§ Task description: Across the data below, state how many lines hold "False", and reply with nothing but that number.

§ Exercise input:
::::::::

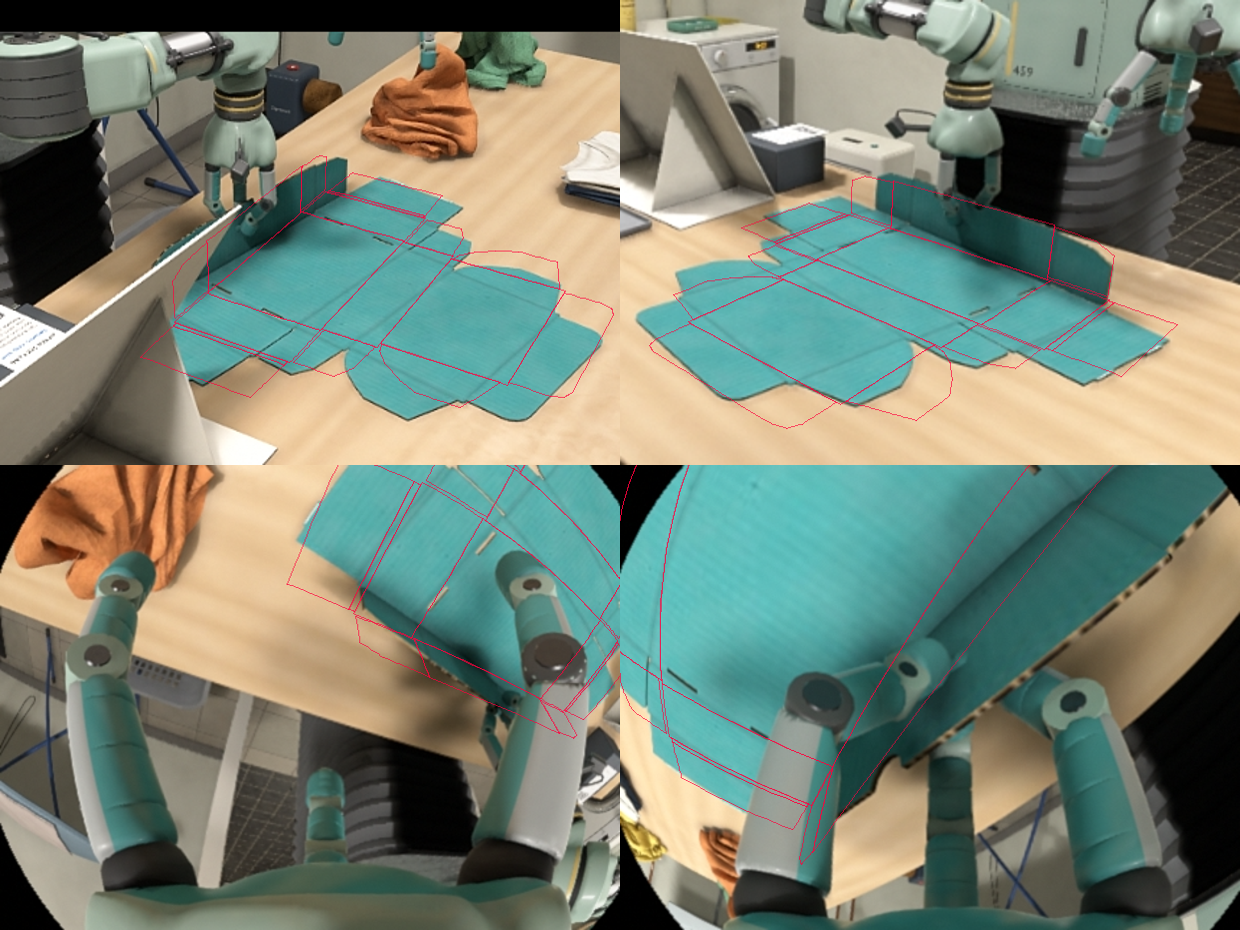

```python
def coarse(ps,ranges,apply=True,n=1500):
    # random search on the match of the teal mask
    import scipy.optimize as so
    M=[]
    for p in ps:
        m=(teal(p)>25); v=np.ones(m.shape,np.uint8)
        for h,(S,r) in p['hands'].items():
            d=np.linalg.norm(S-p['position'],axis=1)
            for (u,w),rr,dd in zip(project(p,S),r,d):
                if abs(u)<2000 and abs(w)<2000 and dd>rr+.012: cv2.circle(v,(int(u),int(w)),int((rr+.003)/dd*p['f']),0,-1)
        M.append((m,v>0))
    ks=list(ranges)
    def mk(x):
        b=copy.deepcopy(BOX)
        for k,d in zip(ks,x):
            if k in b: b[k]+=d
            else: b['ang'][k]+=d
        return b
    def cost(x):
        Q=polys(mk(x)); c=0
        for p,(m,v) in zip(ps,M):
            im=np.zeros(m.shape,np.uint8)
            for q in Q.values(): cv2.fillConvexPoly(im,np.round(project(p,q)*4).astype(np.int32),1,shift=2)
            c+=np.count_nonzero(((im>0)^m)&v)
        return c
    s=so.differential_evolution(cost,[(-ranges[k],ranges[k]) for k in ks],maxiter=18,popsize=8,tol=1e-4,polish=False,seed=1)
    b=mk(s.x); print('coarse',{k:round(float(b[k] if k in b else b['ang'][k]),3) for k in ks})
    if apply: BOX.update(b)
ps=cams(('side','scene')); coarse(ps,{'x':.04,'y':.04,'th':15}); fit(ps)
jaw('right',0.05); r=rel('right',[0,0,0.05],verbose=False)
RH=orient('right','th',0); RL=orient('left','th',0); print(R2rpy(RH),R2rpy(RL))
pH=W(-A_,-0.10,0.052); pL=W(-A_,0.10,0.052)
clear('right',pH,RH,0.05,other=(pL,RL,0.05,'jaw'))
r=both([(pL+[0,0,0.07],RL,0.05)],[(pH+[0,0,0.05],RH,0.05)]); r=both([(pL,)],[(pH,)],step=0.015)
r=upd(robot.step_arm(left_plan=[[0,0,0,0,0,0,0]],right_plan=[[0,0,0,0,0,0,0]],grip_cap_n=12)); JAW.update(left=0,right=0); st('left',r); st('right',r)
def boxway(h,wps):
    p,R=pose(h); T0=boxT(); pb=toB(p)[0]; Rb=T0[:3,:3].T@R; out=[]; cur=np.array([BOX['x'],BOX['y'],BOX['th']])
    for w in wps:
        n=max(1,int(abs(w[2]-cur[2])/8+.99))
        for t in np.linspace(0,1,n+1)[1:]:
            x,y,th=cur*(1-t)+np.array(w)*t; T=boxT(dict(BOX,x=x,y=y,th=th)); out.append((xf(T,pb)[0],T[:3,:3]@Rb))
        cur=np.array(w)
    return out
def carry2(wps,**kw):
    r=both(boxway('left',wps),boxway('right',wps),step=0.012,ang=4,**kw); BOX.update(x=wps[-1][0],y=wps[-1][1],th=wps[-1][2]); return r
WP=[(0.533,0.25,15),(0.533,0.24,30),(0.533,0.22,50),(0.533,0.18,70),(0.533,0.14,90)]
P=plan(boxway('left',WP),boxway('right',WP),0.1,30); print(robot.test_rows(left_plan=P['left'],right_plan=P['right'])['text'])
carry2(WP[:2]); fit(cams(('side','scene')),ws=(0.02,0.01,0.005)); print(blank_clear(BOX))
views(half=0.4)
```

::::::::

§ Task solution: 2